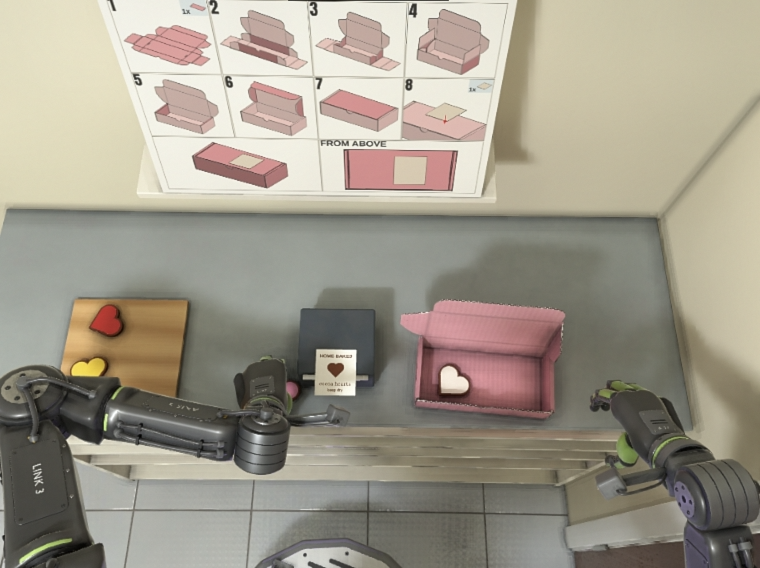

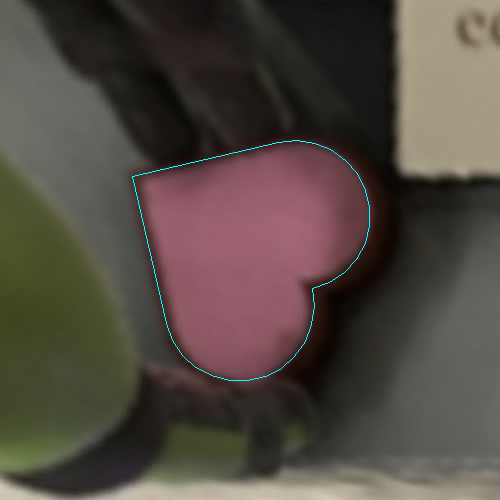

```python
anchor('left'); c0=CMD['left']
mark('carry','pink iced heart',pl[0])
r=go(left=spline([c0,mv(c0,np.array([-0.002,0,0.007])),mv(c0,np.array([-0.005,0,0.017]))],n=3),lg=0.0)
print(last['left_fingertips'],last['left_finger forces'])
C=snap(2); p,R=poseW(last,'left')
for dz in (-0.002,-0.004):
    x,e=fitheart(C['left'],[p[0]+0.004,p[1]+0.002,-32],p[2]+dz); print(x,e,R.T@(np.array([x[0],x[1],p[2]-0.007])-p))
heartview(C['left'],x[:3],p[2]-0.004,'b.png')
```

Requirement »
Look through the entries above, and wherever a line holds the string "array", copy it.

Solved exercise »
r=go(left=spline([c0,mv(c0,np.array([-0.002,0,0.007])),mv(c0,np.array([-0.005,0,0.017]))],n=3),lg=0.0)
    x,e=fitheart(C['left'],[p[0]+0.004,p[1]+0.002,-32],p[2]+dz); print(x,e,R.T@(np.array([x[0],x[1],p[2]-0.007])-p))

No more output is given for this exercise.